My god, the left is so brainwashed I don’t even know where to start!
As a mom with three boys and a husband who is at work and misses a lot, I have something to say about your view on females roles, especially in UP. First, Ellie. You make it sound like she never accomplished anything but getting married. Just because she didn’t make it to Paradise Falls doesn’t mean that she didn’t live a full life. As a compassionate person, women tend to put everyone else before themselves. We put our mates, children, friends, pets, pretty much anyone before ourselves because that’s how we show we care. Carl felt like he failed her when her Adventure Book resurfaced, but the truth is that any devoted wife would have done the same and done it happily. When Carl revisits her book and sees what she has included in her adventures, her greatest adventure is indeed him. Now, Phyllis. I don’t think Phyllis is Russell’s mom because a momma would have been up on that stage standing in for dear old dad…that’s what mama bears do. I am guessing Phyllis is the nanny hired by wealthy absentee dad. Kevin has a gps and speaks as though his father tries to buy him but is too busy and doesn’t put effort into being around. I think a lesbian partner is far fetched because his actual mother also would have been present. I also don’t think Phyllis is his step-mom, because of her disdain for Rusell’s dad and step-parents aren’t as excited and supportive of step-children as the woman at the Wildness Explorer ceremony.

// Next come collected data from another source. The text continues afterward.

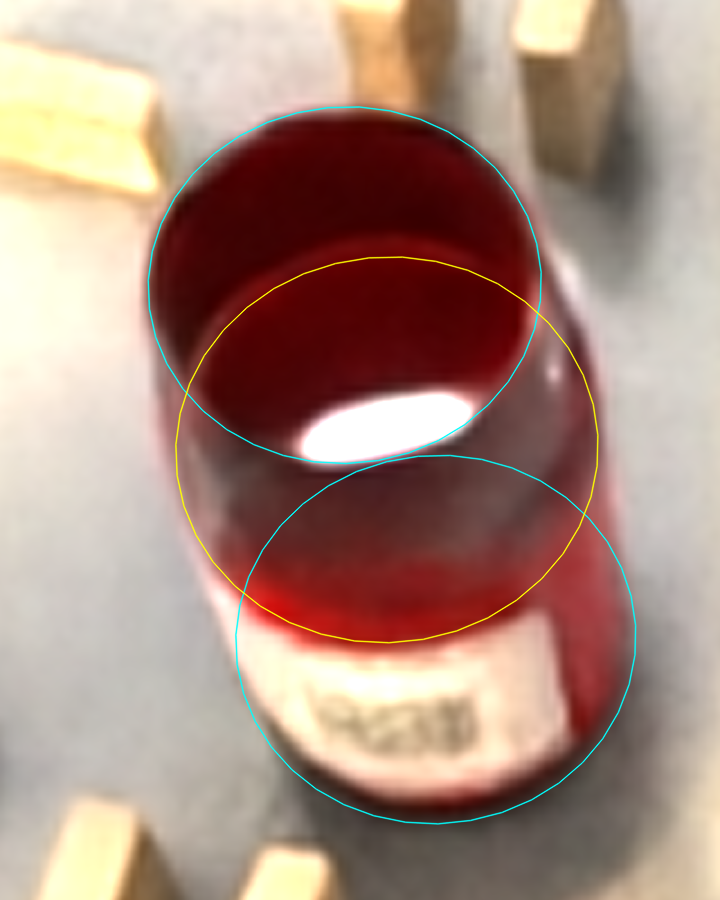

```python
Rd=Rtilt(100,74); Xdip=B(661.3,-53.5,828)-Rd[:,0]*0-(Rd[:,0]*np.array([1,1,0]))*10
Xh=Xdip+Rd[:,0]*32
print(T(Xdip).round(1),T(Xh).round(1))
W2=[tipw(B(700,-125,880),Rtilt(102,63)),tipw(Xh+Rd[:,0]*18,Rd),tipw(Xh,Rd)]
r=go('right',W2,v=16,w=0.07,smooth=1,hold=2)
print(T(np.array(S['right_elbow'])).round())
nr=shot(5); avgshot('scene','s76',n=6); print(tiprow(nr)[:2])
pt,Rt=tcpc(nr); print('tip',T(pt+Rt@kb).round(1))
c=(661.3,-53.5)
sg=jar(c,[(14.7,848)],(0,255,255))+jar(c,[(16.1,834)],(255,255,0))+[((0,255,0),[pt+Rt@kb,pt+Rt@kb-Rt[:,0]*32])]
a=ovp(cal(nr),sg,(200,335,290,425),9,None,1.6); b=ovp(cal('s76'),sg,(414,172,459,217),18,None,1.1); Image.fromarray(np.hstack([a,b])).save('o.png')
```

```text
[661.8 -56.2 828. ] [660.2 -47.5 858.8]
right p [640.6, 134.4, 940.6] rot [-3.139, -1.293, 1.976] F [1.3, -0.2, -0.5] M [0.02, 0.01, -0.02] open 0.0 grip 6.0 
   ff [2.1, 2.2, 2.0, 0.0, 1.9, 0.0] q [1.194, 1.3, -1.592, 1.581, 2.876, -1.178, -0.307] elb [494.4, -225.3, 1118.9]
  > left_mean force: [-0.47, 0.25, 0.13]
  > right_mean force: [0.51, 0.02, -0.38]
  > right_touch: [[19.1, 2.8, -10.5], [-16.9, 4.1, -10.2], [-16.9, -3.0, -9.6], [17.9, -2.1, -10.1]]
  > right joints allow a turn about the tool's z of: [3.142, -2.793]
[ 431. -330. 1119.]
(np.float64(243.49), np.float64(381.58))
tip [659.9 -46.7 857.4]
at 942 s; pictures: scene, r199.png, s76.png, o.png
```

I have the feeling that Russell’s distant father had custody over him which is why the woman at the end, the mother, is only cheering from the sidelines.
Phylis, or whatever the spelling was, is the girlfriend of the father or Russell’s step-mom. Which is why Carl was a stand-in for the absent father and therefore is the one who gives Russell the badge instead of the mother.
The reason why the explorer probably only had male dogs is because they wouldn’t reproduce. It may be hard to control same sex within the compound because reproduction might increase the number of dogs in the limited supply and area for the explorer to keep them. Why the dogs weren’t female is probably because they might reproduce with another species under the canis group seeing that they were in the wilderness and quite possibly come in contact with one. (Although the chances of mating with one and getting eaten by one is 10:100 unless the male is a stray or a scavenger) Between a rut and a heat, I guess they rather a rut cycle that makes male dogs territorial (that may be the same as wolves and other wild dogs) than a heat that makes the female dogs far more territorial and aggressive. (This one, I’m not sure)
That’s all I actually know, but the rest of what you’ve said is pretty convincing. It makes me wonder how pro-male Pixar truly is.